Prabowo: Indonesia Tidak Boleh Jadi Kacung Negara Manapun

Terkait Jepang dan Korea Selatan, menurut Andrew, kunjungan Prabowo dibutuhkan karena ada beberapa hal yang harus diklarifikasi. Dengan Korea Selatan, misalnya, soal seperti kejelasan investasi mobil Listrik, semenrara dengan Jepang dengan Korea Selatan, sementara dengan Jepang terkait fokus negara itu yang berubah.

“Tapi sekarang Jepang itu cenderung bergeser dari ekonomi ke militer terkait engagement-nya di kawasan, dan lebih fokus ke negara-negara yang dinilai sebagai sesama sekutu Amerika Serikat.

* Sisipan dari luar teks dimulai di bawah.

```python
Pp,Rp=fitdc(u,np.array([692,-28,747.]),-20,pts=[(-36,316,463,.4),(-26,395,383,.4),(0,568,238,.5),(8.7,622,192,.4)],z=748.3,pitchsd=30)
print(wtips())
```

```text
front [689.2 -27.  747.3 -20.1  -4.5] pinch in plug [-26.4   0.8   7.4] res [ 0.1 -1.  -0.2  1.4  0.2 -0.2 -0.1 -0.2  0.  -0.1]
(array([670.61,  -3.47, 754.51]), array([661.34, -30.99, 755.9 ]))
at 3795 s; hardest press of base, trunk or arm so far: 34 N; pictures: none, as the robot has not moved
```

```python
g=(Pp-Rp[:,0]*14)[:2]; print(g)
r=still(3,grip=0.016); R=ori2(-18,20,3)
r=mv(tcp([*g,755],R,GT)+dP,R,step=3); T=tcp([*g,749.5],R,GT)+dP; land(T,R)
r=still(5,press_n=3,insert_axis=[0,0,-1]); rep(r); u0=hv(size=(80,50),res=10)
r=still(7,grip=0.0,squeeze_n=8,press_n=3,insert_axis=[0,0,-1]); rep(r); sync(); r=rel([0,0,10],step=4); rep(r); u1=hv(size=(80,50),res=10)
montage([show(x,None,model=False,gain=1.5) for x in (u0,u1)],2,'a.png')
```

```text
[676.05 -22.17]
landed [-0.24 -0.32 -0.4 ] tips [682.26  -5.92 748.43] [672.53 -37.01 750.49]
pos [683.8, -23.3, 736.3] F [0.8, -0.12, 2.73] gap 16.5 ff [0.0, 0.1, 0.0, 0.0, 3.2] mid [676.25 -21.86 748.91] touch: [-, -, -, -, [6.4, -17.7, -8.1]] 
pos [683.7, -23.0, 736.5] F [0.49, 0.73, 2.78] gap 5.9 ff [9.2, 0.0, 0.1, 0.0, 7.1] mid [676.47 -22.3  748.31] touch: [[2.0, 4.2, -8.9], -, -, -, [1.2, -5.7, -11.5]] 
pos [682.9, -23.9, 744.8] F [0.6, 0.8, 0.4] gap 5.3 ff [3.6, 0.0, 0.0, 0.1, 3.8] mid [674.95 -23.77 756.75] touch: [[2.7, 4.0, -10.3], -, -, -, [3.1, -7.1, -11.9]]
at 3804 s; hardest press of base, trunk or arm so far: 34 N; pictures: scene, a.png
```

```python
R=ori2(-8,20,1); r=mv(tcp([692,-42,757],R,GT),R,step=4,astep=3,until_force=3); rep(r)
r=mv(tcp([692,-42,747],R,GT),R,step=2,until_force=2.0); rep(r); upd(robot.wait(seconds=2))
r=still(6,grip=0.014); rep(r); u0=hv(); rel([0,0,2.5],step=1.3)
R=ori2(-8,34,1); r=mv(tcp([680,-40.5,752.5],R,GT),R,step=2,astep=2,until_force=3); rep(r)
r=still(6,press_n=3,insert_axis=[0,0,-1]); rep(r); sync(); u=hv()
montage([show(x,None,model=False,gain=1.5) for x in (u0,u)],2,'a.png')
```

Makanya kita harus menarik kembali Jepang supaya fokus, tetap sinkron dengan agenda kawasan terutama yang berkaitan dengan sentralitas ASEAN, kebutuhan untuk melakukan investasi, serta kebutuhan untuk melakukan integrasi ekonomi dan sebagainya,” katanya.

“Jadi, itulah yang menurut saya, OK lakukan kunjungan ke China dan Amerika. Dan itu menunjukkan adanya prioritas geopolitik yang cukup kental dari pemerintahan baru, tetapi jangan lupakan bahwa negara lain harus di-engaged,” pungkasnya. [gi/ab]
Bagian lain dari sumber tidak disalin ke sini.